President Ilves: The end of the mission in Afghanistan is not a sign of fatigue © NATO


"The departure of NATO troops from Afghanistan is no excuse for the Alliance to feel tired or to take a break. The changing security environment of the Transatlantic space, and further afield, continues to require NATO's constant attention, NATO's unity and success," said President Toomas Hendrik Ilves who today had a meeting with NATO Secretary General, Anders Fogh Rasmussen in Brussels.

"A visible, credible and deterrent NATO continues to be necessary for the Alliance's members and partners," the Estonian head of state said. "In order to achieve this, NATO allies must agree among themselves on common goals and threat assessments in a complicated world where instability persists, in a world that is not divided along as clear lines as it was 30 years ago."

According to President Ilves, it is especially important that the voice of all allies be not only audible in NATO's internal debates, but we must also be smart and skilful enough to listen to everyone and to take different opinions into account because: "Only then can we use the strengths of all the allies for the benefit of the Alliance."

The Estonian head of state claimed that the diminishing defence budgets of the allies was one of NATO's serious problems, as is the growing divide between the USA's and European countries' contributions to defence expenditure.

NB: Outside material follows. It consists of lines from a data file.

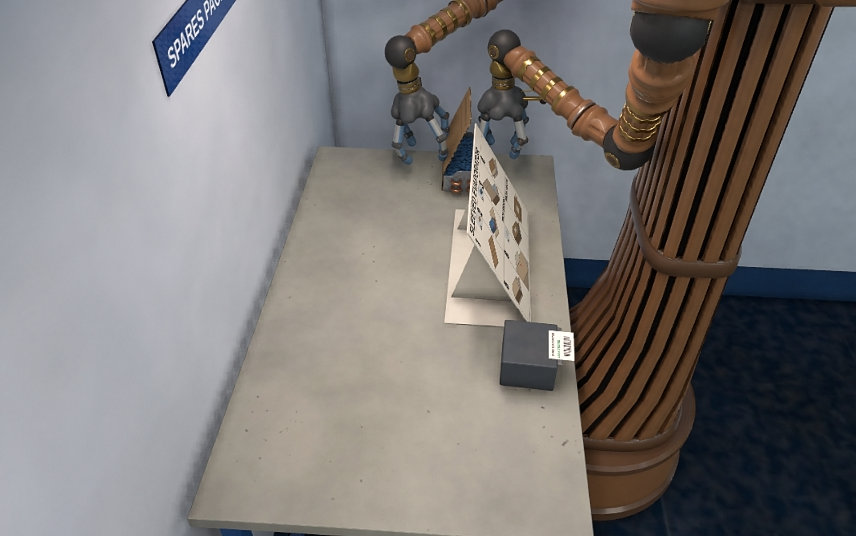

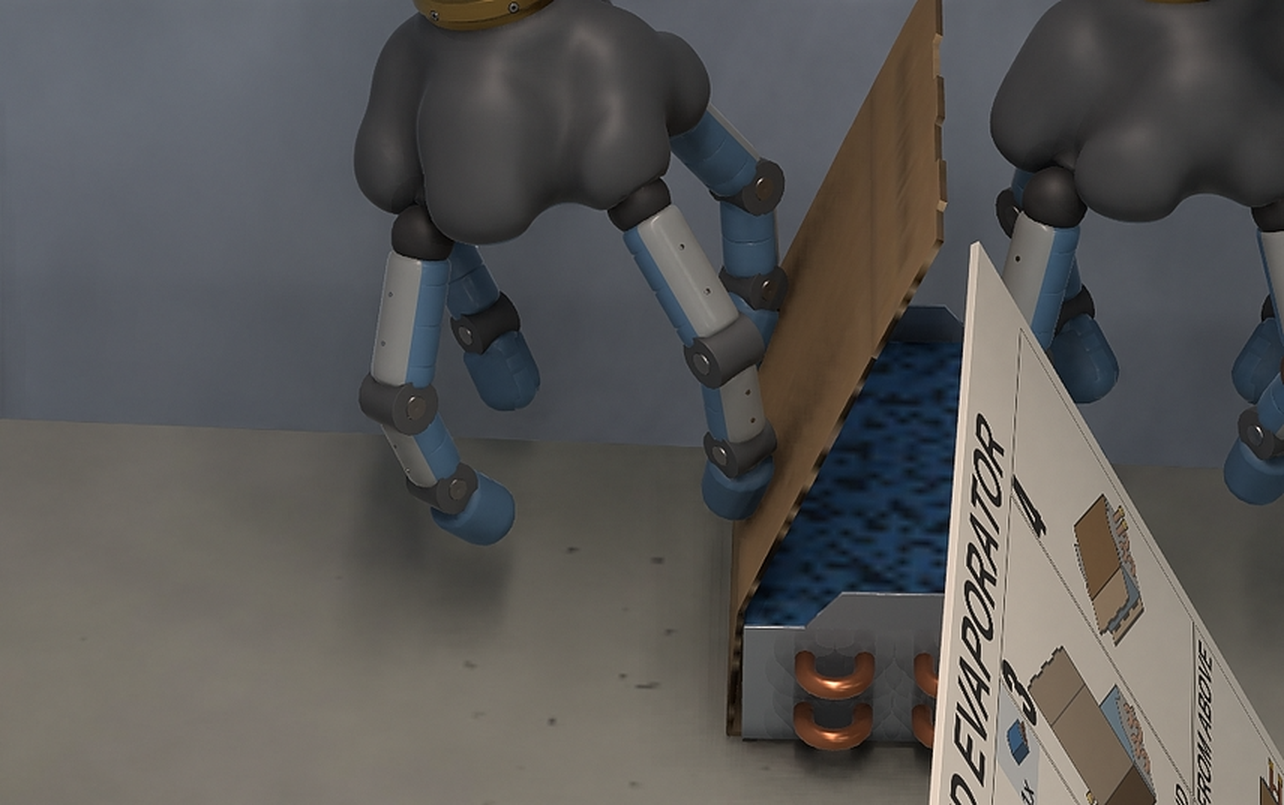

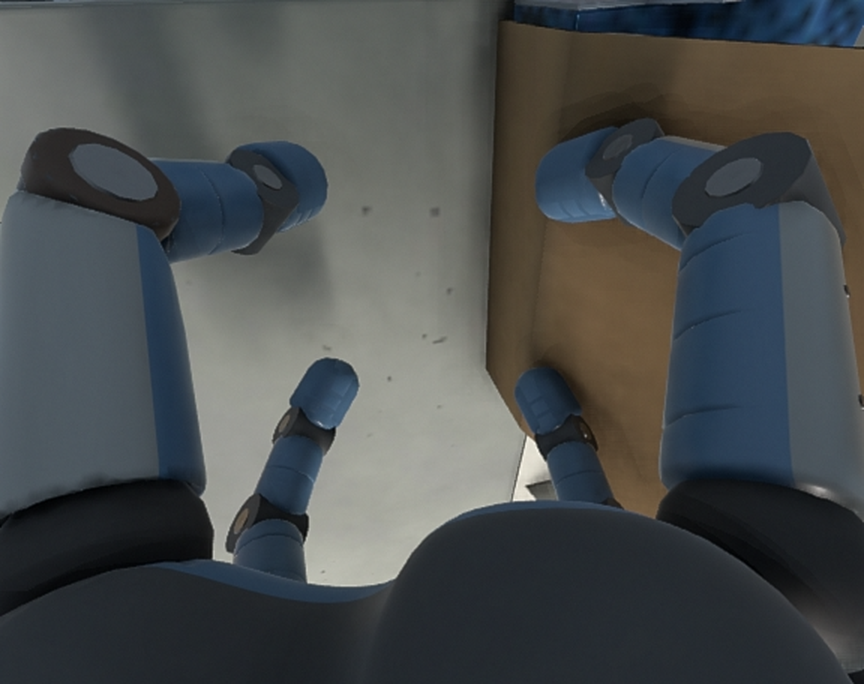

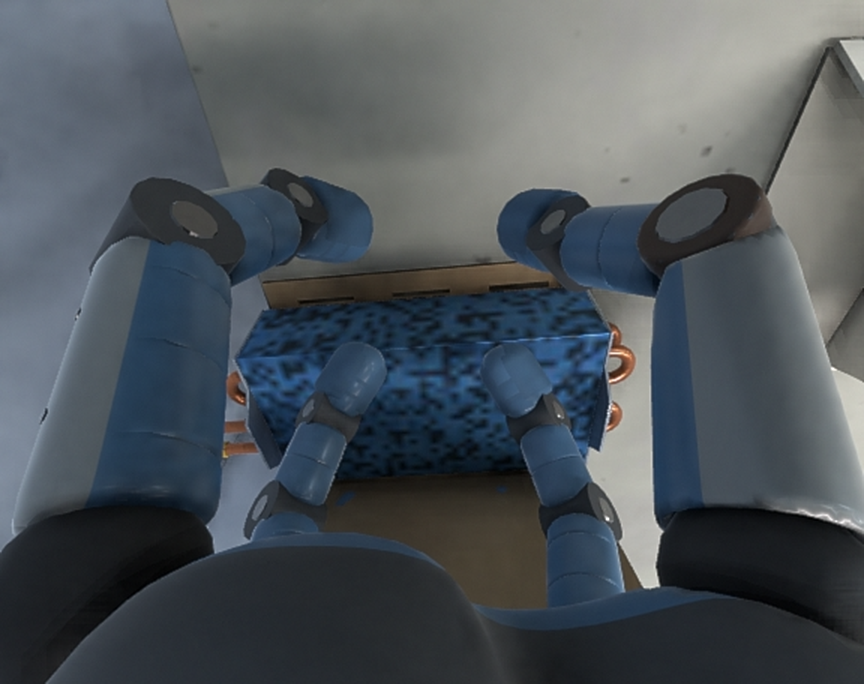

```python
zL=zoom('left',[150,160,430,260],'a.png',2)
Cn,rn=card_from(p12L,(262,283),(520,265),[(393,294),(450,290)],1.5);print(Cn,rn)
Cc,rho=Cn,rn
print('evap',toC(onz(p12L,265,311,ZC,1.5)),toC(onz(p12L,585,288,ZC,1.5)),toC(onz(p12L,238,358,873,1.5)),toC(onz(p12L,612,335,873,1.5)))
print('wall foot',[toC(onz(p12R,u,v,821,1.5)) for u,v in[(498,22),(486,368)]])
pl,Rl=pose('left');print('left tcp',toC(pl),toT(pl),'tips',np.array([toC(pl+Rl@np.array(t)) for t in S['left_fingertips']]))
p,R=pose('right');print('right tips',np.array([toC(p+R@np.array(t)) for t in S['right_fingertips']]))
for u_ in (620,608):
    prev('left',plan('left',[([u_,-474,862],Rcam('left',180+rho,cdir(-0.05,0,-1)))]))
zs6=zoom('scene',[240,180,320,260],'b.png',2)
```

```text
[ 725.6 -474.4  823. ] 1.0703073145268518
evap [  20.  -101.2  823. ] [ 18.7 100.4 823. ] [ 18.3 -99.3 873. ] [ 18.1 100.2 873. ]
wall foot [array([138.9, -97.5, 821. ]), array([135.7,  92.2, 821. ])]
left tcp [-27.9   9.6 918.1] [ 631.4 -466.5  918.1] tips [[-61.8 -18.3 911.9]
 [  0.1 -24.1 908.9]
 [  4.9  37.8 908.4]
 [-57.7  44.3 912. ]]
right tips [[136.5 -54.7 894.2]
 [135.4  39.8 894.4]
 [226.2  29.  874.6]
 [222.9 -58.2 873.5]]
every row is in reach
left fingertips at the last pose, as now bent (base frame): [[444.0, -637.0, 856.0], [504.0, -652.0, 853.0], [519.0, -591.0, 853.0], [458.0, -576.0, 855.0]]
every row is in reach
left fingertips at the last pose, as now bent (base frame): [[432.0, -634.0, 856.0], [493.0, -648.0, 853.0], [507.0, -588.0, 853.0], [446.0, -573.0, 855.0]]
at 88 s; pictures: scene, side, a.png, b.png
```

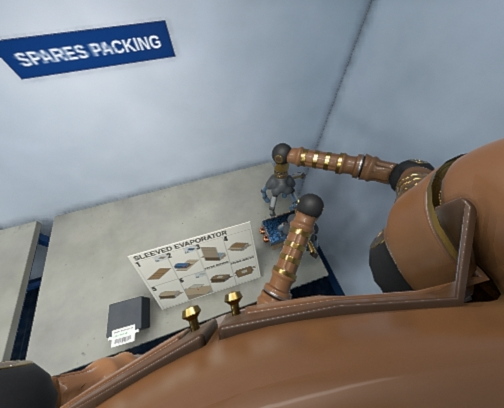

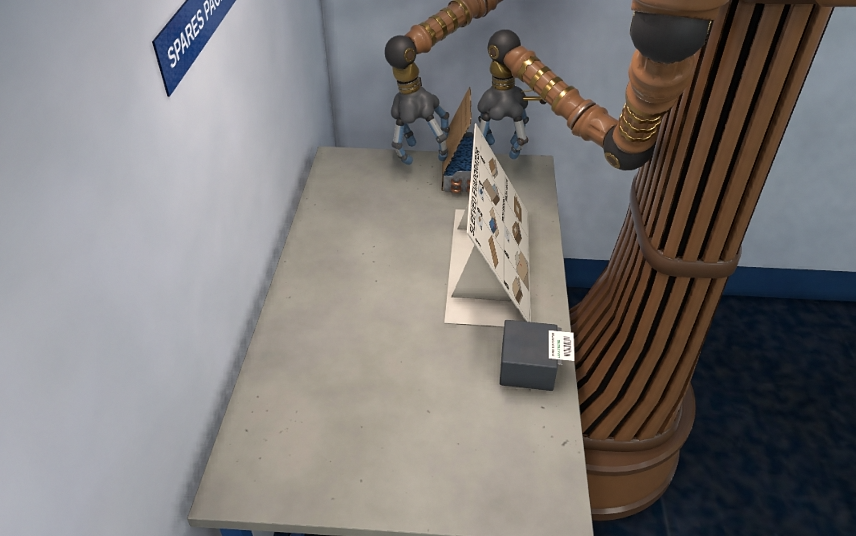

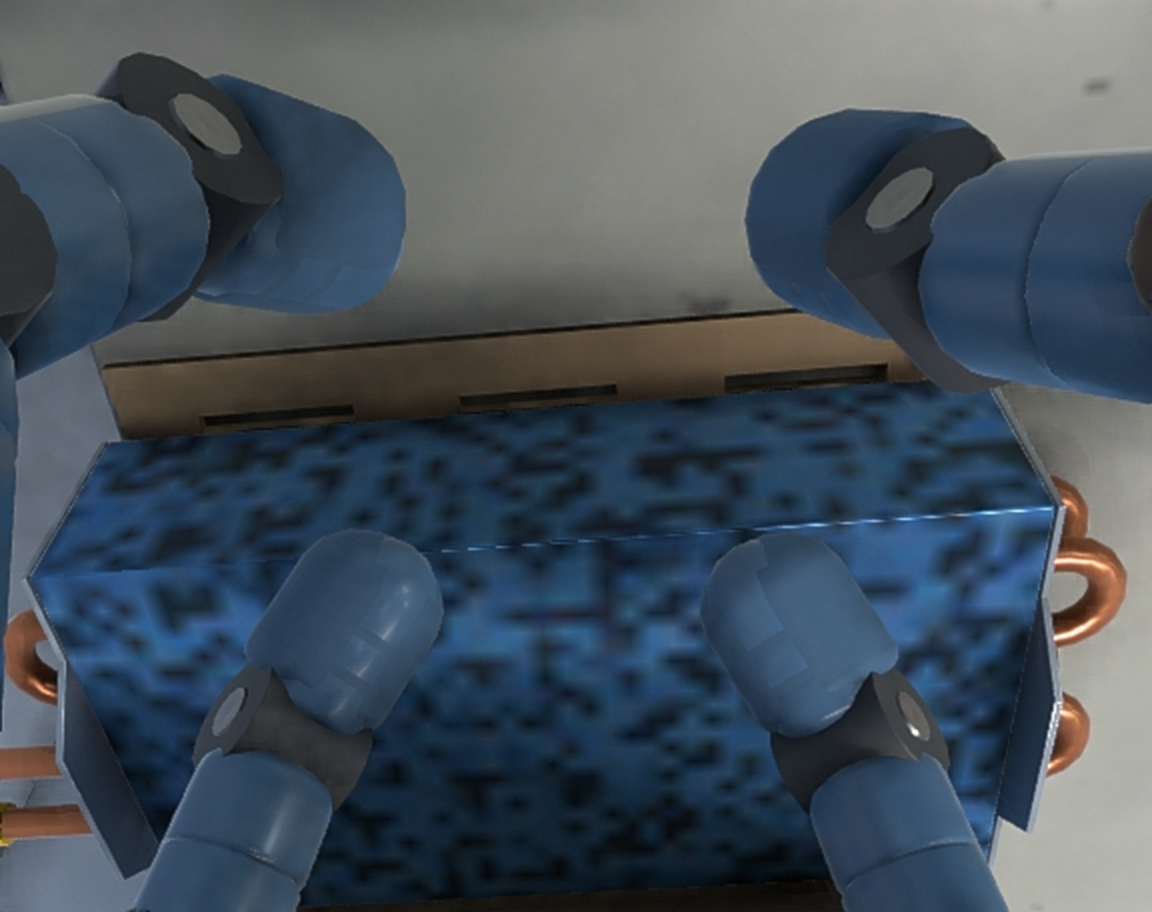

"With the continuation of such a development, it will become increasingly difficult to convince the Americans why they should participate in guaranteeing European security," President Ilves claimed. "Yet I believe that the Transatlantic relationship – which rests on a decades-long experience of solidarity, togetherness and common decisions – is unbreakable."

Europe's economic woes do not indicate that the defence budgets of Europe's democratic states will increase markedly in the near future, the Estonian head of state admitted, adding: "Of course, Europe should increase its defence expenditure, but right now it is just as important to consider how and on what to spend resources so that every euro spent will have been spent on what is most important for the Alliance. This is similar to compiling a country's budget – the allocation of money depends on priorities."

"NATO continues to be militarily stronger than all its closest competitors put together, and this will remain so in the foreseeable future," President Ilves emphasised.

The Estonian head of state recognised the importance of the activity of NATO's command staff also after the Afghan mission and emphasised the need to conduct joint exercises. A good example is Steadfast Jazz, the most extensive exercises in the Baltic Sea region, which is to take place this November.

Speaking about so-called new challenges, President Ilves recalled: "There are no cyber attacks that are not within range; they can originate from anywhere and can hit anywhere."

In this field, NATO allies must co-operate more, the Estonian head of state said.

Estonia is prepared to actively participate in all of NATO's new developments, to be at the forefront of influencing change, and this especially due to or, in fact, despite our size. We must be smarter and more flexible than others, the Estonian head of state said.